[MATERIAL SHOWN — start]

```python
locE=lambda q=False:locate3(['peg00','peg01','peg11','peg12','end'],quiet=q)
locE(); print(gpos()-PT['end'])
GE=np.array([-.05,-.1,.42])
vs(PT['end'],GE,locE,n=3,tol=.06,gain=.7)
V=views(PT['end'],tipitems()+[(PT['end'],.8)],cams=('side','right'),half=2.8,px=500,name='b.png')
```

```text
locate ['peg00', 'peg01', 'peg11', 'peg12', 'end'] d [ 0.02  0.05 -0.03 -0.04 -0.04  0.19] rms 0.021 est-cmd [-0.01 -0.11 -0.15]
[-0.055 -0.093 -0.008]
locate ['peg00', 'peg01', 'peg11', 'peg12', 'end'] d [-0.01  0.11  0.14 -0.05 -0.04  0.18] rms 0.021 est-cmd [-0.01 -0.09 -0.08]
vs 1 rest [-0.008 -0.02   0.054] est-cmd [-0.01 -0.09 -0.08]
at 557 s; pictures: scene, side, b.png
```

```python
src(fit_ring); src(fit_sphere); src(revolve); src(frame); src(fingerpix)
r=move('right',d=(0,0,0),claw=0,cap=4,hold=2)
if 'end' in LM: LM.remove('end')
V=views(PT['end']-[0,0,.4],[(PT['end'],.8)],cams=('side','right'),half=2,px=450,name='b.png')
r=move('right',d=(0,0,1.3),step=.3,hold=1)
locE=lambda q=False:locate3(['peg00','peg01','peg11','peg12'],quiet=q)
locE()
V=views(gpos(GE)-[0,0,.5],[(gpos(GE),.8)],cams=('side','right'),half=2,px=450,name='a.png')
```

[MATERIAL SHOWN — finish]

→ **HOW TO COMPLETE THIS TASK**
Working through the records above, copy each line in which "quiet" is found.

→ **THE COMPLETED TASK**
locE=lambda q=False:locate3(['peg00','peg01','peg11','peg12','end'],quiet=q)
locE=lambda q=False:locate3(['peg00','peg01','peg11','peg12'],quiet=q)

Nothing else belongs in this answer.